I have a DC motor (MTR11_200) encoder rotating at 100 RPM with and encoder(EH_30_M) which sending 200 PPR how to fix the DC motor to turn at specific angle using this information?
how to fix the DC motor to turn at specific angle using this information?
You develop a small control system. From the "neutral" position the demand to move can be translated into a demand to increment "so-many" pulses. So, you turn on the motor and count the pulses (digitally) and when the required pulse count is met, you turn off the motor. However, there may be overshoot so you will need to reverse your motor direction (possibly using a H bridge) to bring it back to the target position demanded.
This then becomes a problem that may be solved with a 3 term (PID) controller should the position continue to oscillate and there are many algorithms to solve this with usually the simplest being that as you approach the target count you slow down the speed of the motor.
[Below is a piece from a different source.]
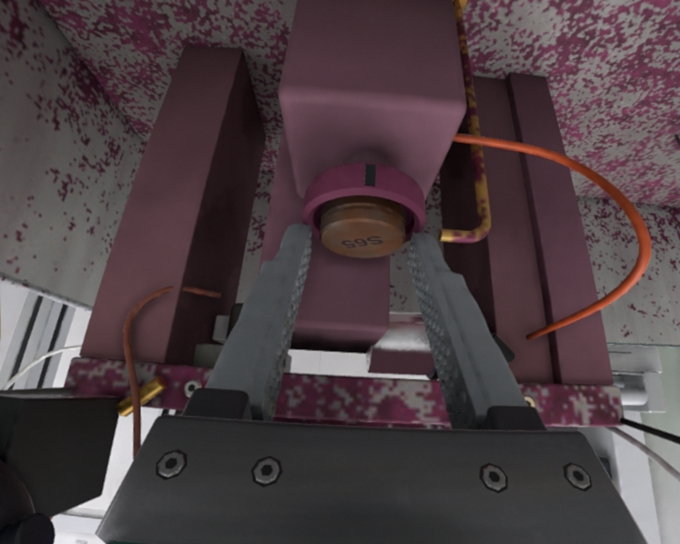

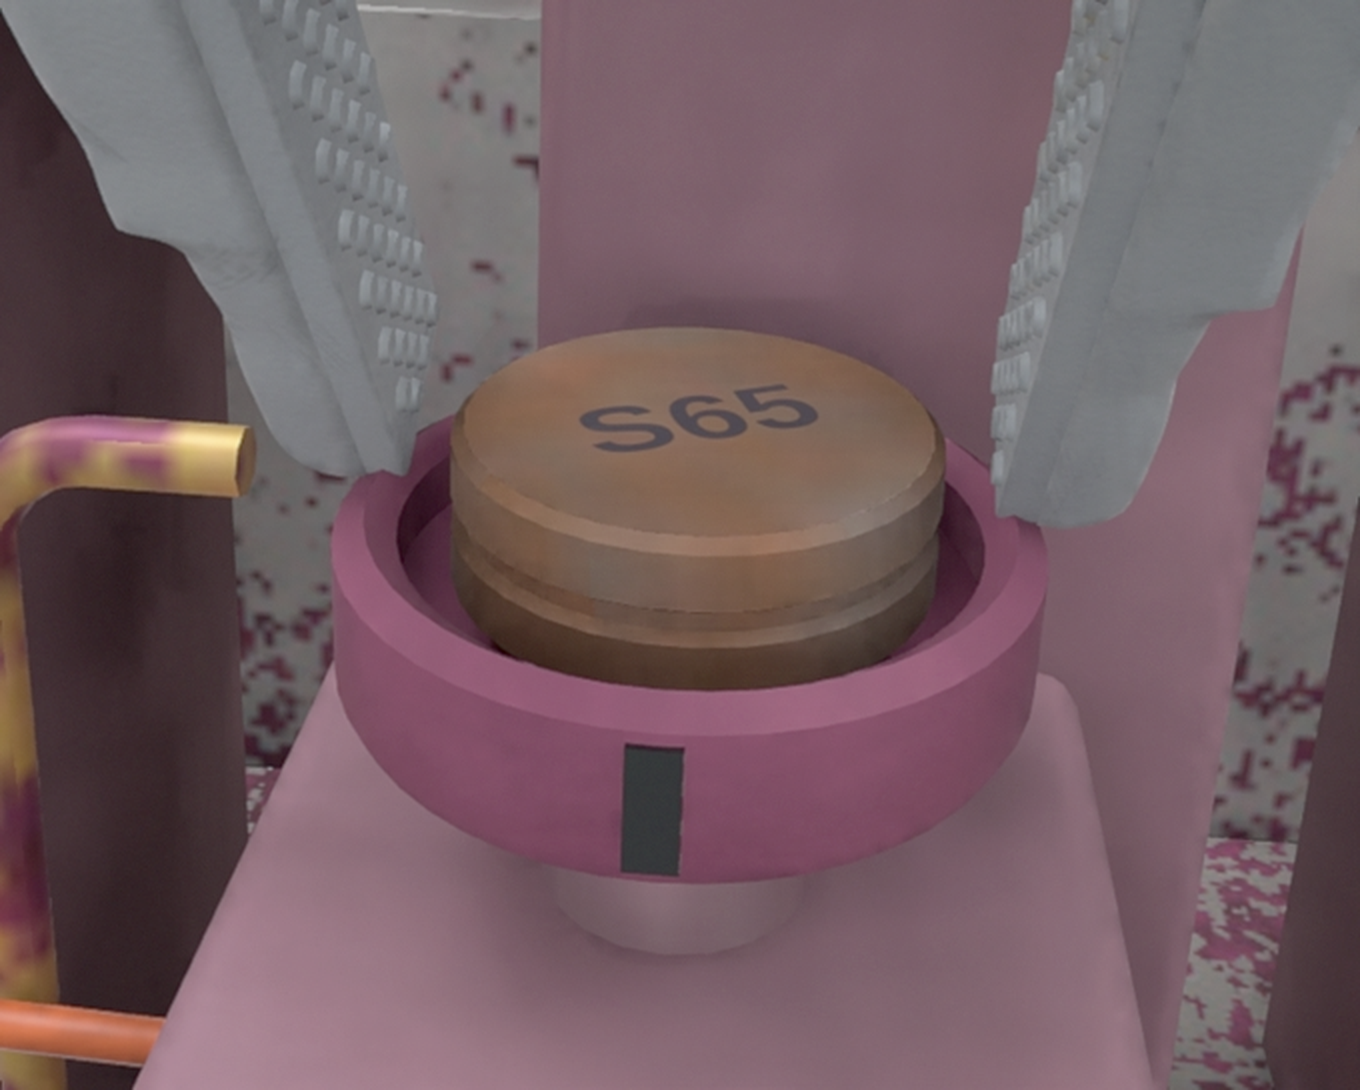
What you are asking about is known in this industry as a servo motor. The motors are often equipped with an encoder to the motor shaft if the control is one of a rotary one. (Note that there are plenty of servo motor applications where the encoder may be of a different type. For example for a linear actuator the motor turns a lead screw which in turn creates linear motion and a linear encoder monitors the linear position.
Servo motors are optimized in several ways to make them suitable for the application. One aspect is that they must be designed to tolerate being in a static position while current is applied to their windings. Servo motors also carefully specify their rotational inertia because this must be matched to the rotational inertia of the load to provide the most stable operation.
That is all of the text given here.